In a report, published by the Centre for Economic and Policy Research (CEPR), Sachs and his co-author, fellow economist Mark Weisbrot examine how sanctions imposed by Washington after August 2017 have affected the lives of ordinary citizens.
Sachs and Weisbort argue that these sanctions have caused and continue to cause harm and threaten Venezuelans' lives and well-being:
"These sanctions would fit the definition of collective punishment of the civilian population as described in both the Geneva and Hague international conventions, to which the US is a signatory," the paper says.
The economists also stressed that a series of sanctions launched in 2017 as well as harsher ones rolled out in January 2019 have made it very hard for Venezuelans to have access to food, medicine and medical equipment.
"The sanctions implemented in 2019, including the recognition of a parallel government, […] cut off Venezuela from most of the international payments system, thus ending much of the country's access to these essential imports including medicine and food, even those that could normally be bought with available money.
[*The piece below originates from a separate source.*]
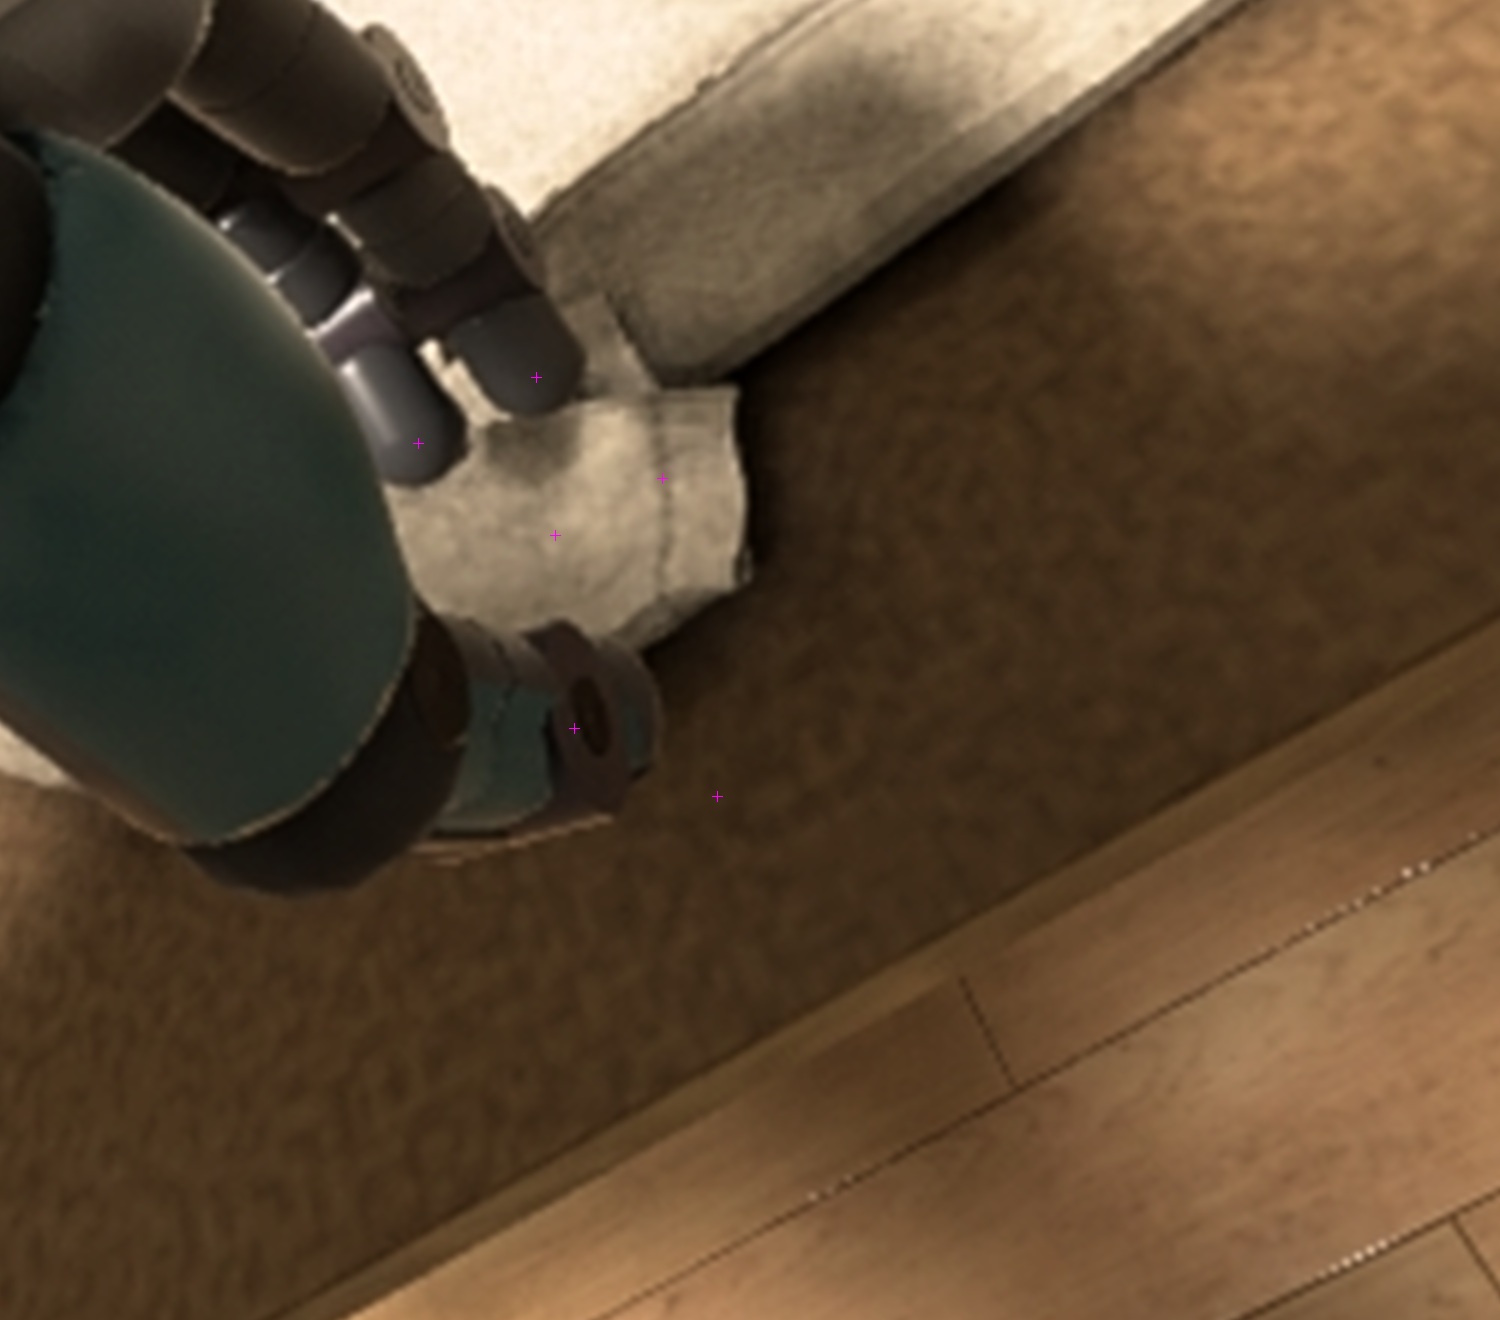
There is no doubt that all of these sanctions since August 2017 have had severe impacts on human life and health."
"They are illegal under international law and treaties which the US has signed, and would appear to violate US law as well," the economists wrote.
Venezuelan journalist Iván Padilla Bravo, commenting on the study, told Sputnik that Washington is waging a war on Venezuela:
"Such unconventional attacks are not perceived by people as war, when in reality it is a war that's just as bloody as any other. The only difference is that there are no human corpses scattered around city squares, but they appear gradually in hospitals due to hunger, when the production and distribution of food is difficult, and because it is impossible to buy medicine abroad."
The journalist explained that people who are dying due the reduced availability of medication and food are victims of American policies:
"As the United States goes on the offensive in its war against Venezuela and denies us access to medication, patients die much faster. And these bodies also need to be counted and taken into account."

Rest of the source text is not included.